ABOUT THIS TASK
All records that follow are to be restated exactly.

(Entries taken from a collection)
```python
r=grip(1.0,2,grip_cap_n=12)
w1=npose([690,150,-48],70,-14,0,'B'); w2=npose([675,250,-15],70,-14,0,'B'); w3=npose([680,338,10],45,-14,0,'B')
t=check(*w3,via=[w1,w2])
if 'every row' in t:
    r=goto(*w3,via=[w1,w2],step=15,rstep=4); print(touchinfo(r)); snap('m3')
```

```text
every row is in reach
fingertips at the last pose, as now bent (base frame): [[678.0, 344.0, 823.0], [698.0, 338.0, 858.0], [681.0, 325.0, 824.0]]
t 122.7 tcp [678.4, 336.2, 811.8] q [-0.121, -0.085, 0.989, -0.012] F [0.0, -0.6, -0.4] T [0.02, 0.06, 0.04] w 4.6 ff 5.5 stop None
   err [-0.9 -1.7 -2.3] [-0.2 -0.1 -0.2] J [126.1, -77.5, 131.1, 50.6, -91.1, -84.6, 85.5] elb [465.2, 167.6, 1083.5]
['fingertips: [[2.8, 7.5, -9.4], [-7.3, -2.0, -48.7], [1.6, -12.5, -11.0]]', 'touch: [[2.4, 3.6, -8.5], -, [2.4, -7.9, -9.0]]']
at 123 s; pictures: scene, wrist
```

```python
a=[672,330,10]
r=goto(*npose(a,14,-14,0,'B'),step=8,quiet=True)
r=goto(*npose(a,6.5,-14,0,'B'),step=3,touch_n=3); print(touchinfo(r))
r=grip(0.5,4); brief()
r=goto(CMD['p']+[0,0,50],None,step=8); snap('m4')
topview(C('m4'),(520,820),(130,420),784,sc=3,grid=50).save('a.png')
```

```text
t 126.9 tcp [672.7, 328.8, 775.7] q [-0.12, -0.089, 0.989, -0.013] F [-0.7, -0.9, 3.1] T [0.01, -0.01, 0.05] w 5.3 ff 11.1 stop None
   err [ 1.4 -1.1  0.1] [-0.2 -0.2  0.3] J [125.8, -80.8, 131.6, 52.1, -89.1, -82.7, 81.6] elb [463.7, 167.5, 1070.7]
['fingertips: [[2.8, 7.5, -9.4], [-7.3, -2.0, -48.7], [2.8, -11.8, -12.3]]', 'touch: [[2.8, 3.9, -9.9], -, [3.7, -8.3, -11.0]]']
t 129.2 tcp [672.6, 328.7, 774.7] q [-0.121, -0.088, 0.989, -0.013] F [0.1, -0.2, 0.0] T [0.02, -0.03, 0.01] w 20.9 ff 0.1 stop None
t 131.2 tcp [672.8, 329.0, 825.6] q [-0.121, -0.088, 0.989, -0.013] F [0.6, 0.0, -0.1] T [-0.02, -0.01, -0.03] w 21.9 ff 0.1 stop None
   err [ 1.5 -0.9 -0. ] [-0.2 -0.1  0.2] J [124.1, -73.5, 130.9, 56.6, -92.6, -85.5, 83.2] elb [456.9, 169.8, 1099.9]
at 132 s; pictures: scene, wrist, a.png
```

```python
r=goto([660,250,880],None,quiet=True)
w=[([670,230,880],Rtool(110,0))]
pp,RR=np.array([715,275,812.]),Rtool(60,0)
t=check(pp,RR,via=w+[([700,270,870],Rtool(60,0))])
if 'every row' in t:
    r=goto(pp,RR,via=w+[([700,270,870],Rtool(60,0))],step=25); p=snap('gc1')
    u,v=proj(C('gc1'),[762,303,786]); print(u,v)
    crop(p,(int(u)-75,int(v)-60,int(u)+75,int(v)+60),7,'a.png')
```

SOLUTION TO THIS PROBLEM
```python
r=grip(1.0,2,grip_cap_n=12)
w1=npose([690,150,-48],70,-14,0,'B'); w2=npose([675,250,-15],70,-14,0,'B'); w3=npose([680,338,10],45,-14,0,'B')
t=check(*w3,via=[w1,w2])
if 'every row' in t:
    r=goto(*w3,via=[w1,w2],step=15,rstep=4); print(touchinfo(r)); snap('m3')
```

```text
every row is in reach
fingertips at the last pose, as now bent (base frame): [[678.0, 344.0, 823.0], [698.0, 338.0, 858.0], [681.0, 325.0, 824.0]]
t 122.7 tcp [678.4, 336.2, 811.8] q [-0.121, -0.085, 0.989, -0.012] F [0.0, -0.6, -0.4] T [0.02, 0.06, 0.04] w 4.6 ff 5.5 stop None
   err [-0.9 -1.7 -2.3] [-0.2 -0.1 -0.2] J [126.1, -77.5, 131.1, 50.6, -91.1, -84.6, 85.5] elb [465.2, 167.6, 1083.5]
['fingertips: [[2.8, 7.5, -9.4], [-7.3, -2.0, -48.7], [1.6, -12.5, -11.0]]', 'touch: [[2.4, 3.6, -8.5], -, [2.4, -7.9, -9.0]]']
at 123 s; pictures: scene, wrist
```

```python
a=[672,330,10]
r=goto(*npose(a,14,-14,0,'B'),step=8,quiet=True)
r=goto(*npose(a,6.5,-14,0,'B'),step=3,touch_n=3); print(touchinfo(r))
r=grip(0.5,4); brief()
r=goto(CMD['p']+[0,0,50],None,step=8); snap('m4')
topview(C('m4'),(520,820),(130,420),784,sc=3,grid=50).save('a.png')
```

```text
t 126.9 tcp [672.7, 328.8, 775.7] q [-0.12, -0.089, 0.989, -0.013] F [-0.7, -0.9, 3.1] T [0.01, -0.01, 0.05] w 5.3 ff 11.1 stop None
   err [ 1.4 -1.1  0.1] [-0.2 -0.2  0.3] J [125.8, -80.8, 131.6, 52.1, -89.1, -82.7, 81.6] elb [463.7, 167.5, 1070.7]
['fingertips: [[2.8, 7.5, -9.4], [-7.3, -2.0, -48.7], [2.8, -11.8, -12.3]]', 'touch: [[2.8, 3.9, -9.9], -, [3.7, -8.3, -11.0]]']
t 129.2 tcp [672.6, 328.7, 774.7] q [-0.121, -0.088, 0.989, -0.013] F [0.1, -0.2, 0.0] T [0.02, -0.03, 0.01] w 20.9 ff 0.1 stop None
t 131.2 tcp [672.8, 329.0, 825.6] q [-0.121, -0.088, 0.989, -0.013] F [0.6, 0.0, -0.1] T [-0.02, -0.01, -0.03] w 21.9 ff 0.1 stop None
   err [ 1.5 -0.9 -0. ] [-0.2 -0.1  0.2] J [124.1, -73.5, 130.9, 56.6, -92.6, -85.5, 83.2] elb [456.9, 169.8, 1099.9]
at 132 s; pictures: scene, wrist, a.png
```

```python
r=goto([660,250,880],None,quiet=True)
w=[([670,230,880],Rtool(110,0))]
pp,RR=np.array([715,275,812.]),Rtool(60,0)
t=check(pp,RR,via=w+[([700,270,870],Rtool(60,0))])
if 'every row' in t:
    r=goto(pp,RR,via=w+[([700,270,870],Rtool(60,0))],step=25); p=snap('gc1')
    u,v=proj(C('gc1'),[762,303,786]); print(u,v)
    crop(p,(int(u)-75,int(v)-60,int(u)+75,int(v)+60),7,'a.png')
```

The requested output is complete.